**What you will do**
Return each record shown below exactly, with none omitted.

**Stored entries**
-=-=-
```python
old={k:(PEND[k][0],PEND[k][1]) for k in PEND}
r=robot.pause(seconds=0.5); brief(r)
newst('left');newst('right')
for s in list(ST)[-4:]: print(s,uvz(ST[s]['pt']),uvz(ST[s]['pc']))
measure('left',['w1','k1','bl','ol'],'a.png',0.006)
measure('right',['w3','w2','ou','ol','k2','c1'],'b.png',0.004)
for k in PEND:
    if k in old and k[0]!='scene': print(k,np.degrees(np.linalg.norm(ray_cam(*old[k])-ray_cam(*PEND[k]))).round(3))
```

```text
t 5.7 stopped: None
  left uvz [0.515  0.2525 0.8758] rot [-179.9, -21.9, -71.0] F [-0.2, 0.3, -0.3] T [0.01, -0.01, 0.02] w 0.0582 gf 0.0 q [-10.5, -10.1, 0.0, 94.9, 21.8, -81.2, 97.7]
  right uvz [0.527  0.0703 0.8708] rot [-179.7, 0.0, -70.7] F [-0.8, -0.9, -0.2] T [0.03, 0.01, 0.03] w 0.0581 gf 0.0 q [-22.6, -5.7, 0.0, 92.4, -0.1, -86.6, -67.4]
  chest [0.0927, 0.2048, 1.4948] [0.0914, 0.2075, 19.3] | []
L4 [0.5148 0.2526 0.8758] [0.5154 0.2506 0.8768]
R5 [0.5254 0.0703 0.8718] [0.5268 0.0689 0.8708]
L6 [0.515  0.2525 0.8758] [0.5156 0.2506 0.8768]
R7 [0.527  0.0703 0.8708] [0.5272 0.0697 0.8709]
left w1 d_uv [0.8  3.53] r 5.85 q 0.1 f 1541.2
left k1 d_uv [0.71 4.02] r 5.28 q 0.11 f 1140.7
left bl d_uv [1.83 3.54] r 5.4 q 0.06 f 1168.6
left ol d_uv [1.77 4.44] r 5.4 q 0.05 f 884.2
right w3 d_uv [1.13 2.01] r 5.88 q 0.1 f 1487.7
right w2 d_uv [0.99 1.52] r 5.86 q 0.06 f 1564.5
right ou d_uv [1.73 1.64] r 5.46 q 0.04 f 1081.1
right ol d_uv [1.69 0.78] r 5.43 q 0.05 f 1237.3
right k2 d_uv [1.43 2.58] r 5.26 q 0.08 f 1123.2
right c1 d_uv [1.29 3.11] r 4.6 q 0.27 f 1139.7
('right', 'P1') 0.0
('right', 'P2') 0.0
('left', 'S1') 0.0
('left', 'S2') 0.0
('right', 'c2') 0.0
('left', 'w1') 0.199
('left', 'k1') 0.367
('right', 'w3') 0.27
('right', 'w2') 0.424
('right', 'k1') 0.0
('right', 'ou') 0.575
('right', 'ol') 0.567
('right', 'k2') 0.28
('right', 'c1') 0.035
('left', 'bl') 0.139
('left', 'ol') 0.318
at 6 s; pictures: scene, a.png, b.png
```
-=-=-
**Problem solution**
```python
old={k:(PEND[k][0],PEND[k][1]) for k in PEND}
r=robot.pause(seconds=0.5); brief(r)
newst('left');newst('right')
for s in list(ST)[-4:]: print(s,uvz(ST[s]['pt']),uvz(ST[s]['pc']))
measure('left',['w1','k1','bl','ol'],'a.png',0.006)
measure('right',['w3','w2','ou','ol','k2','c1'],'b.png',0.004)
for k in PEND:
    if k in old and k[0]!='scene': print(k,np.degrees(np.linalg.norm(ray_cam(*old[k])-ray_cam(*PEND[k]))).round(3))
```

```text
t 5.7 stopped: None
  left uvz [0.515  0.2525 0.8758] rot [-179.9, -21.9, -71.0] F [-0.2, 0.3, -0.3] T [0.01, -0.01, 0.02] w 0.0582 gf 0.0 q [-10.5, -10.1, 0.0, 94.9, 21.8, -81.2, 97.7]
  right uvz [0.527  0.0703 0.8708] rot [-179.7, 0.0, -70.7] F [-0.8, -0.9, -0.2] T [0.03, 0.01, 0.03] w 0.0581 gf 0.0 q [-22.6, -5.7, 0.0, 92.4, -0.1, -86.6, -67.4]
  chest [0.0927, 0.2048, 1.4948] [0.0914, 0.2075, 19.3] | []
L4 [0.5148 0.2526 0.8758] [0.5154 0.2506 0.8768]
R5 [0.5254 0.0703 0.8718] [0.5268 0.0689 0.8708]
L6 [0.515  0.2525 0.8758] [0.5156 0.2506 0.8768]
R7 [0.527  0.0703 0.8708] [0.5272 0.0697 0.8709]
left w1 d_uv [0.8  3.53] r 5.85 q 0.1 f 1541.2
left k1 d_uv [0.71 4.02] r 5.28 q 0.11 f 1140.7
left bl d_uv [1.83 3.54] r 5.4 q 0.06 f 1168.6
left ol d_uv [1.77 4.44] r 5.4 q 0.05 f 884.2
right w3 d_uv [1.13 2.01] r 5.88 q 0.1 f 1487.7
right w2 d_uv [0.99 1.52] r 5.86 q 0.06 f 1564.5
right ou d_uv [1.73 1.64] r 5.46 q 0.04 f 1081.1
right ol d_uv [1.69 0.78] r 5.43 q 0.05 f 1237.3
right k2 d_uv [1.43 2.58] r 5.26 q 0.08 f 1123.2
right c1 d_uv [1.29 3.11] r 4.6 q 0.27 f 1139.7
('right', 'P1') 0.0
('right', 'P2') 0.0
('left', 'S1') 0.0
('left', 'S2') 0.0
('right', 'c2') 0.0
('left', 'w1') 0.199
('left', 'k1') 0.367
('right', 'w3') 0.27
('right', 'w2') 0.424
('right', 'k1') 0.0
('right', 'ou') 0.575
('right', 'ol') 0.567
('right', 'k2') 0.28
('right', 'c1') 0.035
('left', 'bl') 0.139
('left', 'ol') 0.318
at 6 s; pictures: scene, a.png, b.png
```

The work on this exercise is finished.